ベネズエラのウゴ・チャベス大統領が癌のキモセラピー(化学療法)のために再びキューバに出国しました。

これに先立ってブラジルのジウマ・ルセフ大統領が「わたしもここで癌の治療を受けたのだから、貴方もいかが?」とブラジルのシリオリバネス病院の癌センターへの入院を勧めたそうです。

しかしチャベス大統領はその申し出を断って再びキューバを選びました。

これに関し、ニューヨーク・タイムズは「ブラジルだとチャベス大統領の容体に関する情報が漏えいしやすい。キューバなら医師の口が堅いだろうから、こちらの方が安全だろうと判断したのだろう」と書いています。

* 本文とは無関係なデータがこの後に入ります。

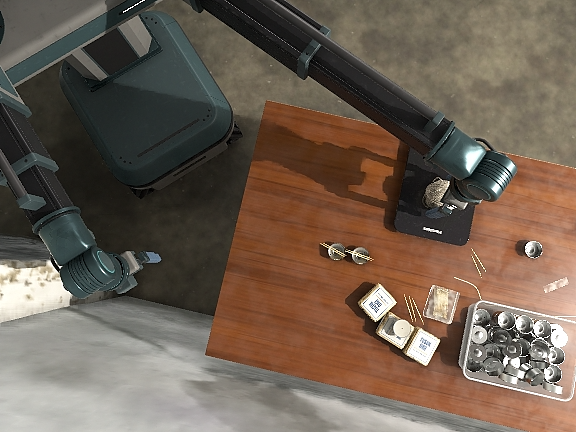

チャベス大統領が1998年に権力の座に座るまでにベネズエラは約40年間に渡ってDemocratic ActionとChristian Democratic Partyという2つの政党が同国の政治を牛耳ってきました。そこでは腐敗と不正が蔓延し、一部の特権階級だけが私腹を肥やすような社会になっていました。

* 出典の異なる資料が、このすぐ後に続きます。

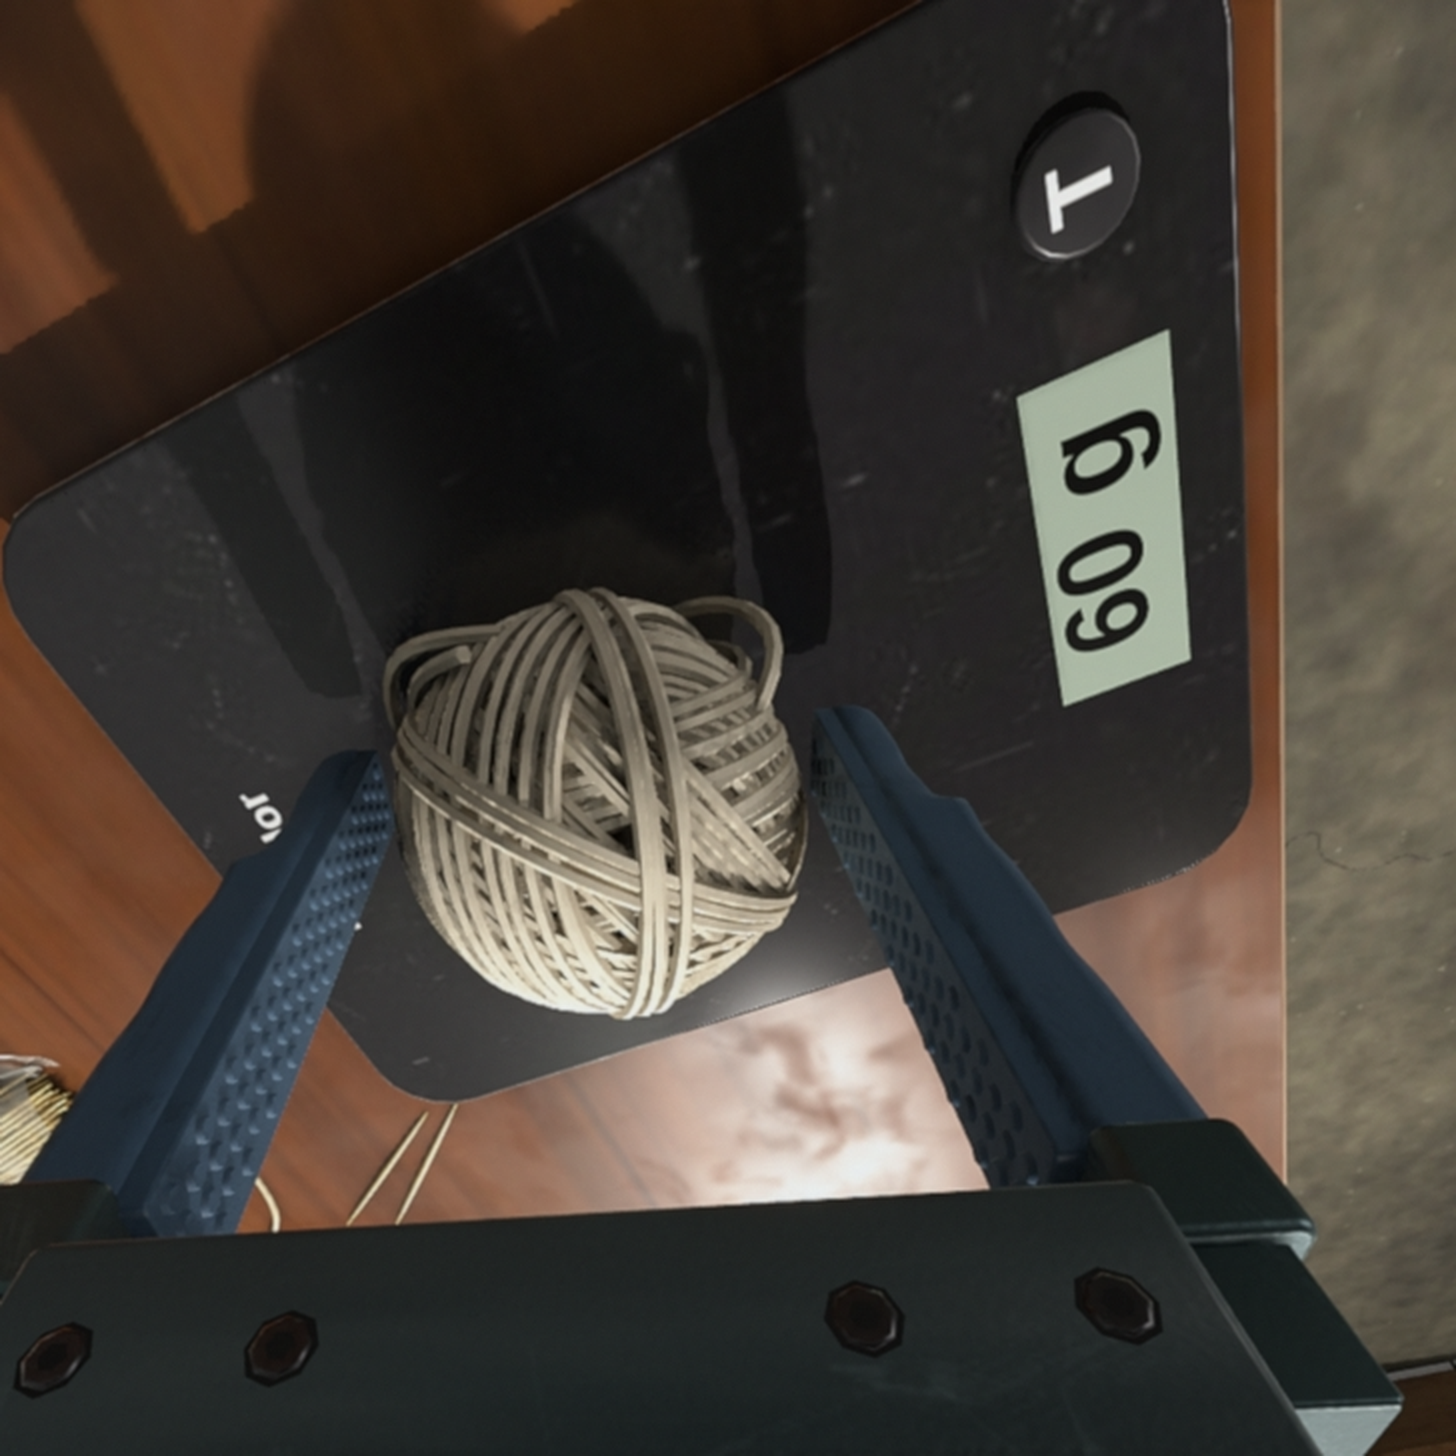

1980年代から1990年代にかけてベネズエラのGDPは約40%近くも落ち込み(=石油価格の下落が関係しています)、同国の経済は混乱しました。


そこで落下傘部隊の中佐だったチャベスは反政府クーデターで政府転覆を試みるわけです。

このクーデターは失敗し、チャベスは2年間投獄されます。しかしこの大胆で勇敢な行動が国民の心に訴え、6年後の選挙でチャベスは勝利するわけです。

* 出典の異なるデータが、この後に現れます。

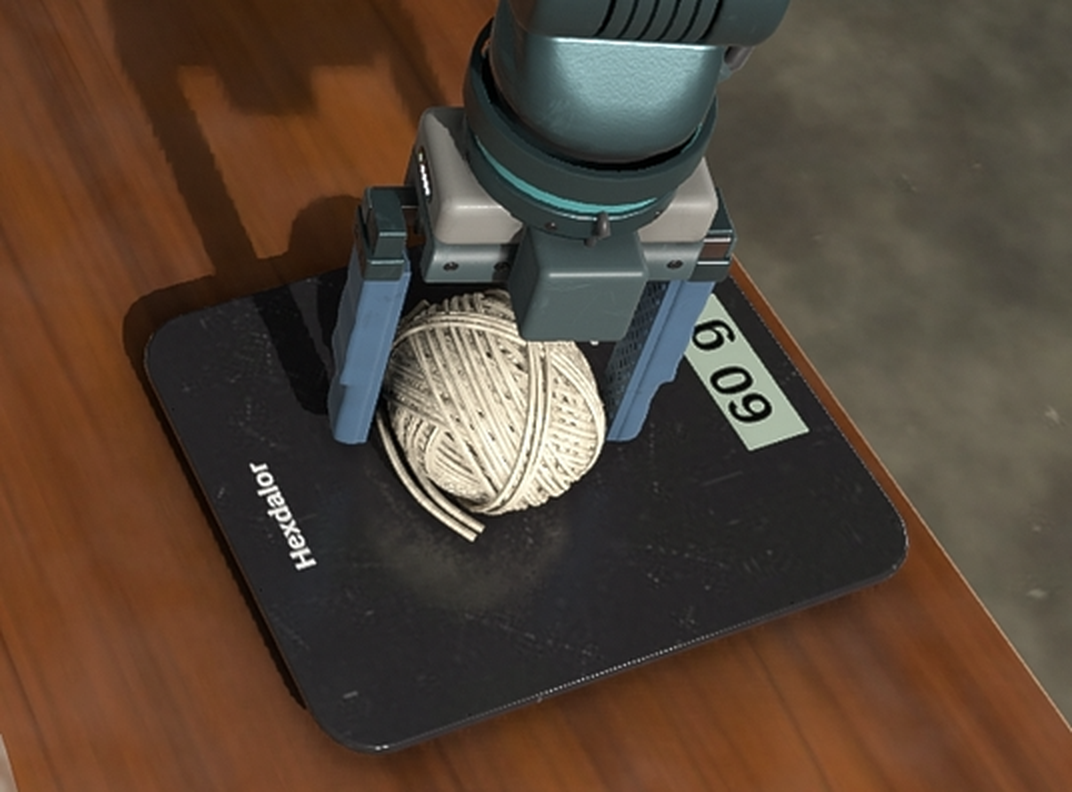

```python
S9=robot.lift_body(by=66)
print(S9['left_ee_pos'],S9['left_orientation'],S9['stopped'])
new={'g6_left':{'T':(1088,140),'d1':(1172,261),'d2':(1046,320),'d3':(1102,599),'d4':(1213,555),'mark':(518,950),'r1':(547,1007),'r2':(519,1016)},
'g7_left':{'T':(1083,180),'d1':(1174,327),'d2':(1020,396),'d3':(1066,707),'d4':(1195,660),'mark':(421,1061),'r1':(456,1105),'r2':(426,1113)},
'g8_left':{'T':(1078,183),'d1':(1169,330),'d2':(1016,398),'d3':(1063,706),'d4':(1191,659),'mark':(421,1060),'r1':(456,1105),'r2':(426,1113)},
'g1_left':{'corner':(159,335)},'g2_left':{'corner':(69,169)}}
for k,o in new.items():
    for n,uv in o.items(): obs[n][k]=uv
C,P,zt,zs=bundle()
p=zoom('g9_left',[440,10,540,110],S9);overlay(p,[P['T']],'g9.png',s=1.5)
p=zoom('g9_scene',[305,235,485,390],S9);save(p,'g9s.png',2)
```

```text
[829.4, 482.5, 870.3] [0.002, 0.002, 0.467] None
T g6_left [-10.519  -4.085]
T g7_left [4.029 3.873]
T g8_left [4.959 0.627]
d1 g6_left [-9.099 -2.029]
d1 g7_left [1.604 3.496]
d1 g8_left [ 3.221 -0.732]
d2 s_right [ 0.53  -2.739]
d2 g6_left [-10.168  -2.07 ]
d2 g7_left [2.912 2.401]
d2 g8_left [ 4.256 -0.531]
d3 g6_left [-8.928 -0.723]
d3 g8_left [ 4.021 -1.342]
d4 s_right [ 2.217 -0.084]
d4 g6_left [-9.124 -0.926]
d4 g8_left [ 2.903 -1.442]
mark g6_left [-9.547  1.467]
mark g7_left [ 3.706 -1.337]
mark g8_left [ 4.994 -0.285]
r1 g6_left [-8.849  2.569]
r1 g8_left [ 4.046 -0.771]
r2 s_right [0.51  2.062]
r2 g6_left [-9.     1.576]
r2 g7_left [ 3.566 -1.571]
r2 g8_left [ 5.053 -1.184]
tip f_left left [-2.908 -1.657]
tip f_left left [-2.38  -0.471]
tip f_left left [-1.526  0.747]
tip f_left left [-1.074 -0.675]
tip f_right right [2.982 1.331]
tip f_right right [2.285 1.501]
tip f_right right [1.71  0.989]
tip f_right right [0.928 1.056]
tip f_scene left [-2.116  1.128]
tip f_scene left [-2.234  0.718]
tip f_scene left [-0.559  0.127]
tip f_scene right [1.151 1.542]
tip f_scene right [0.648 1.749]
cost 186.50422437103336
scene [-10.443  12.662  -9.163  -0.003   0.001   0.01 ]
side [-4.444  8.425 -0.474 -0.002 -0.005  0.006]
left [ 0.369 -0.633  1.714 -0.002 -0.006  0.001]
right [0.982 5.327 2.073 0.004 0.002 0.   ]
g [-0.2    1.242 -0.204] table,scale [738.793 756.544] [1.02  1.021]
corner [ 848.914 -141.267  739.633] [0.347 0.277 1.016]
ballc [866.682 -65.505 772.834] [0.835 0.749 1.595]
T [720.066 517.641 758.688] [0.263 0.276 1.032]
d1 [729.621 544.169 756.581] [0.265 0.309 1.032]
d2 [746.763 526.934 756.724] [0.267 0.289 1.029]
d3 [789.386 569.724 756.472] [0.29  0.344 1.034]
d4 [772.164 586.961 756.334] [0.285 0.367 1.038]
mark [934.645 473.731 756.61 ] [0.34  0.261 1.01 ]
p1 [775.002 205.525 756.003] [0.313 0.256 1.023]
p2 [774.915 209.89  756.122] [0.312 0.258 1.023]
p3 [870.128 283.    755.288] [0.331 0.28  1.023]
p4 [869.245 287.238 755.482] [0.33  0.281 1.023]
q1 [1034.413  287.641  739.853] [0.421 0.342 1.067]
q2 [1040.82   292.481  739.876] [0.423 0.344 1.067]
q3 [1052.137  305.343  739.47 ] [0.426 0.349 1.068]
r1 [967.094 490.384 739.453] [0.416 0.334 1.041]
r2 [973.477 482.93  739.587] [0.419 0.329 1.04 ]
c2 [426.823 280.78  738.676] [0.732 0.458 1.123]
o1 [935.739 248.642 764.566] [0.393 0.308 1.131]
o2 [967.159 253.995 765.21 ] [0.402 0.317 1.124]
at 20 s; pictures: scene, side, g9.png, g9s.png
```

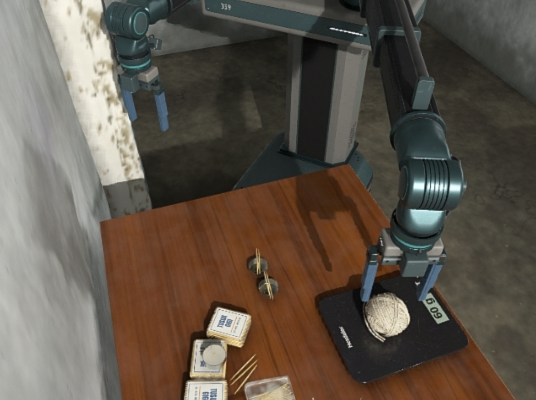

彼の政治スタイルはポピュリズム、愛国主義、軍国主義、社会主義をブレンダーに入れてミックスしたようなユニークな治世です。その裏返しとして憲法の軽視、民主主義の軽視、政府ならびに軍隊による企業の支配、政府の批判者を抹殺する、イランやリビアのような「悪い国」に接近するということが進行しました。

その結果、官僚機構は骨抜きにされ、政党は弱体化し、全ての権限がチャベス大統領に集中したのです。

このようなプロセスを「リビアのカダフィの治世と似ている」と考える政治学者も多いです。また「(アルゼンチンの独裁者)ペロンに石油収入を賦与したら、チャベスになる」と形容する人も居ます。

いずれにせよチャベスが不在のベネズエラはカダフィが居ないリビアのようにフニャフニャした存在になる恐れがあるわけです。

ベネズエラの石油が世界に占める重要性(=サウジアラビアにほぼ匹敵)を考えた時、同国のリーダーシップを巡る問題からは目が離せないと思います。